Ossos do ofício
Ossos do ofício
Durante algum tempo me senti o rei da cocada preta; cheguei a pensar que só a mim os alunos recebessem tão calorosamente ao chegar à sala de aula. Até que um dia na sala dos professores uma chorosa colega de ofício não suportando mais a angustia começou a falar:
- Adoro o jeito como sou tratada por meus alunos; - confesso que fiquei curioso e enciumado ao mesmo tempo - quando entro na sala, de pronto surge o comitê de recepção com as clássicas perguntas:
- Mais professora você veio hoje?
- Por que você não ficou em casa professora?
- Juro que o mínimo que me dá é uma vontade louca de voltar desesperadamente correndo para casa. Mas, resignada, respiro fundo, ignoro-os, e fico calada, percebo que eles não entendem sequer que eu faço um esforço sobrenatural para não ter que bancar o seu saraiva. Enquanto tento me acalmar, faço a seguinte prece: Pai perdoe-lhes, pois eles não sabem perguntar.
Como de costume, acomodo lentamente meus livros sobre a mesa; que não é exatamente o que se possa chamar de mesa, nem mesmo é a minha mesa, eu adoraria ter uma.

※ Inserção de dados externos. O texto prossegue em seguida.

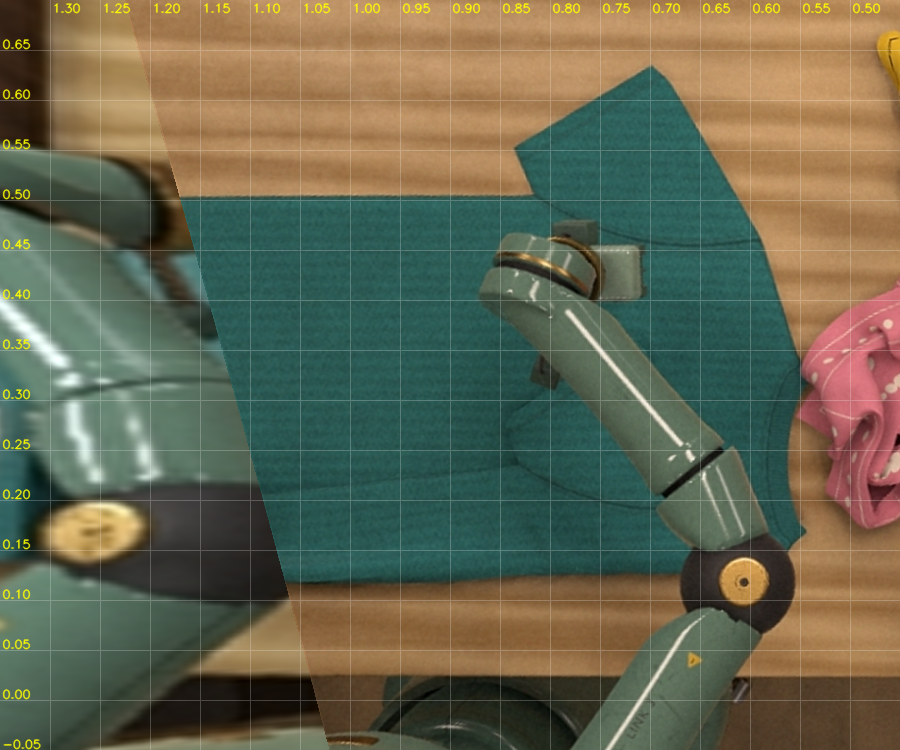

A baderna se instaura, até parece que só estavam esperando por mim. Quase a ponto de explodir, sento e continuo calada, ora cabisbaixa, ora contemplando a face de alguns (bons alunos) que me olham e esperam aflitos que eu tome alguma enérgica atitude. Não o faço; e isso os incomoda.
- Professora! Manda esses meninos calar a boca!
- E aí professora!?
- Também os ignoro. E agora que alguém manifestou sua indignação, torço para que eles percebam o erro que estão cometendo, se aquietem e me deixem trabalhar; não percebem, e muito menos se aquietam. Muito pelo contrário, os ânimos se exaltam, e agora a sala se divide em “bons e maus alunos”.
A discussão está acirrada, ouço os gritos de alguém.
- Seu bando de mal educados! A professora vem pra dá aula e vocês ficam aí fazendo bagunça.
- Ergo a cabeça, e enquanto estou ali, pergunto a mim mesma, meu Deus, onde foi que eu errei?
Após ouvi-la, senti-me aliviado, pude perceber que nós dois partilhávamos a mesma dor. A infelicidade dela, era a minha alegria. Como diz o poeta, “enquanto um chora o outro rir”.